Building awareness of credit unions starts with regularly educating your employees about the movement’s principles and mission, says Christopher Morris, communications director for the National Credit Union Foundation.
With 71% of young adults ages 18-24 professing little or no knowledge about credit unions, it’s not enough to offer new hires an overview at orientation and then count on the culture of your organization to offer reminders, Morris told a roomful of credit union training and development professionals at CUNA’s Experience Learning Live! in Las Vegas.
Rather, they should heed the advice of credit union pioneer Edward Filene: “Keep purpose constant.”
“Explaining the benefits of credit unions’ cooperative structure is critical to delivering high-level member service,” Morris says.
That’s because front-line staff—the segment which most often deals with members—generally is the least equipped to answer direct questions from members about the credit union difference, or spot opportunities to deliver that message.

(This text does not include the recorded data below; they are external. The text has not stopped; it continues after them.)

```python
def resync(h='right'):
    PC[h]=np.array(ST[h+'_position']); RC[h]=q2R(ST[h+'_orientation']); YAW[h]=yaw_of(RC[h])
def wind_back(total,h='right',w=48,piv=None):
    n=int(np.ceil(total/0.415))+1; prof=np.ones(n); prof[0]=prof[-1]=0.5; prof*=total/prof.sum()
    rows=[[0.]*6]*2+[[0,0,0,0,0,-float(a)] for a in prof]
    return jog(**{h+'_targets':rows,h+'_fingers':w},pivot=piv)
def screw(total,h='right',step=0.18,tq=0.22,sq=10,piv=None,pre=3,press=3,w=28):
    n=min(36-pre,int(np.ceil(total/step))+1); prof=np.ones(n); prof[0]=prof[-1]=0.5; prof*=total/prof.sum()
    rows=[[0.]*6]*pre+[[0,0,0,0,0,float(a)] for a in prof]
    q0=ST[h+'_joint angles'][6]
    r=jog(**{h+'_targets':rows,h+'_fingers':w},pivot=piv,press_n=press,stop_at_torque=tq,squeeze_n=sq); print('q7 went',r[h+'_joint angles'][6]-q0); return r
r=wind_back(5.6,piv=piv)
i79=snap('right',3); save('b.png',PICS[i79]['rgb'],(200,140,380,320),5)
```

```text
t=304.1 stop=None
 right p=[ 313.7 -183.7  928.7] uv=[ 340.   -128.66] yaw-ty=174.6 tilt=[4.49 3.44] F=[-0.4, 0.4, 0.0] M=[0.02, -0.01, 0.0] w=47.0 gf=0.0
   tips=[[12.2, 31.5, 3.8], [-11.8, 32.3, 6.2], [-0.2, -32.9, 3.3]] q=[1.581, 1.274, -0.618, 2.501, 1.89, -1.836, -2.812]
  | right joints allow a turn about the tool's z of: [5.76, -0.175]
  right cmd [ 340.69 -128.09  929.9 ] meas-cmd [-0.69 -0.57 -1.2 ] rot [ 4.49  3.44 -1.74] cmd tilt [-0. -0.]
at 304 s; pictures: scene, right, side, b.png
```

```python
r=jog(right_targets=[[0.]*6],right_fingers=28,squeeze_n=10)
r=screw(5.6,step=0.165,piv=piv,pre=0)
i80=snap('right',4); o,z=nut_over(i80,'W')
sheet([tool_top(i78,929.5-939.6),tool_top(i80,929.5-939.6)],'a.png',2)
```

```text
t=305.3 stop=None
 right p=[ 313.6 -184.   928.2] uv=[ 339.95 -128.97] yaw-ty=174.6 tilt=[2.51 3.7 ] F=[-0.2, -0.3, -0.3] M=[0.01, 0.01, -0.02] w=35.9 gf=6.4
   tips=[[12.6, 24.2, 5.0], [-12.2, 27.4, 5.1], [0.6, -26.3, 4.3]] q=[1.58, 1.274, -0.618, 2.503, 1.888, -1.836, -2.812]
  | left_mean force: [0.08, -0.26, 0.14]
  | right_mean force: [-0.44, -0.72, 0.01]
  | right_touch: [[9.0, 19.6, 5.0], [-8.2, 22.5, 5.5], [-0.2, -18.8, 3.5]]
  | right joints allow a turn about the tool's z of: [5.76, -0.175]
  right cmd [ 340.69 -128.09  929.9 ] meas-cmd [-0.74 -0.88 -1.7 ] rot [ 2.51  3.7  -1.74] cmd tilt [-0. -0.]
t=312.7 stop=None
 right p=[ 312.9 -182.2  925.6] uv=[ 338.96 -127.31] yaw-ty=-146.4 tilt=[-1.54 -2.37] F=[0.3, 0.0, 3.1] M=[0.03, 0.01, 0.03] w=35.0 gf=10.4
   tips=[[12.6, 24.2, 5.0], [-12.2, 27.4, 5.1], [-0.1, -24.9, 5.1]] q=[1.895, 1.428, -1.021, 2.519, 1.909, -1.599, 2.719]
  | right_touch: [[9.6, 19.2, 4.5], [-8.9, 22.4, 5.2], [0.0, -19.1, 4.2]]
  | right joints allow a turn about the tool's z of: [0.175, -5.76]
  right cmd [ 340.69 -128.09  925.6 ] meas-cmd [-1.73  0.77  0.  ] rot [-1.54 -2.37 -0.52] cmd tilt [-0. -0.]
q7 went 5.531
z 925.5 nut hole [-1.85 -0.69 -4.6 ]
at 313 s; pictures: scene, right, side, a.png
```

Morris offered several suggestions for training and development professionals who want to inspire employees to embody credit unions’ core principles:
Develop an elevator speech. Prepare yourself to deliver a 30-second explanation of why credit unions differ from banks, and how they’re more beneficial for consumers.
Display the seven cooperative principles in your training or board rooms, wherever they’ll be seen most often—perhaps even the restrooms, a tactic one credit union shared with Morris.
Share the cooperative principles in your new employee orientations and staff meetings, relying on humor and creative vehicles. Share stories about how your credit union help members and the community.
Show videos that explain credit unions’ amazing impact globally. Perhaps even play a few tunes from Morris’ credit union rock band, “The Disclosures.”
Share the Foundation's mission, including its charitable contributions to disaster relief and financial education.
Schedule experiential learning experiences, such as field trips to local nonfinancial cooperatives.
Focus on workplace financial education, as highlighted in the Consumer Finance Protection Bureau’s “Financial Wellness at Work” report.
Attend Credit Union Development Education training, a seven-day boot camp in which 50 participants take a deep dive into credit union philosophy and practice.
“A better understanding of the credit union difference turns employees into ambassadors and even evangelists,” Morris says.